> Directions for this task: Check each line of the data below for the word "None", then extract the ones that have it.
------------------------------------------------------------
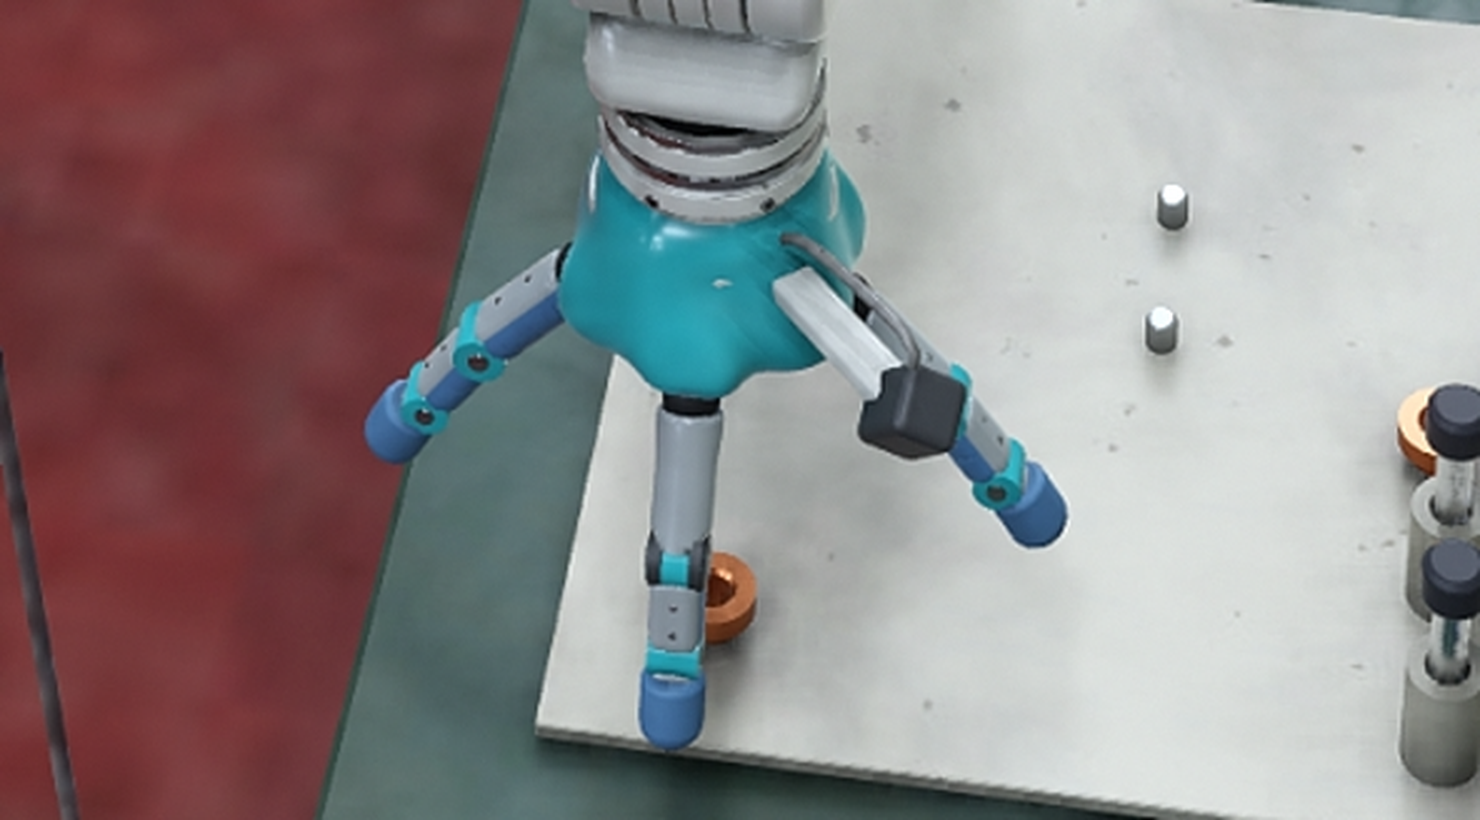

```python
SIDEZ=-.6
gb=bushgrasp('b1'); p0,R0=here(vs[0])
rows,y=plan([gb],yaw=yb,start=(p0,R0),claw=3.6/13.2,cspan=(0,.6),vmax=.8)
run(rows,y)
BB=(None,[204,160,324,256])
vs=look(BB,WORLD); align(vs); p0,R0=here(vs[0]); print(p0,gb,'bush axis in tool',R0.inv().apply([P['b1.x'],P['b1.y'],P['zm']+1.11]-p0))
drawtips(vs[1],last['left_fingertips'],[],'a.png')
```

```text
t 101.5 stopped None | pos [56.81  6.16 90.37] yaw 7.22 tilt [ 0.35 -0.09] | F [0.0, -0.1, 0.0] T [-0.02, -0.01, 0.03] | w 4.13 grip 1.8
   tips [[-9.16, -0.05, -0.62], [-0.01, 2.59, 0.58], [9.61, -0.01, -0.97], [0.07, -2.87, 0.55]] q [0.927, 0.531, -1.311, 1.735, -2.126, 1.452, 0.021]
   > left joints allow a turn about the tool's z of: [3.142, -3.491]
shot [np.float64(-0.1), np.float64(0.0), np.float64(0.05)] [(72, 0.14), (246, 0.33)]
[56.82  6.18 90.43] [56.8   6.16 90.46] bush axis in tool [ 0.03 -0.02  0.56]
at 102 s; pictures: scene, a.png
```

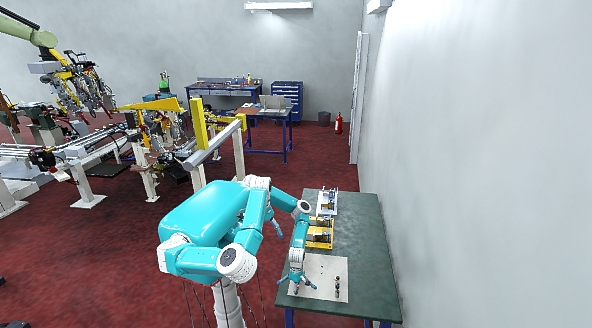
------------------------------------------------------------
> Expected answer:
BB=(None,[204,160,324,256])
t 101.5 stopped None | pos [56.81  6.16 90.37] yaw 7.22 tilt [ 0.35 -0.09] | F [0.0, -0.1, 0.0] T [-0.02, -0.01, 0.03] | w 4.13 grip 1.8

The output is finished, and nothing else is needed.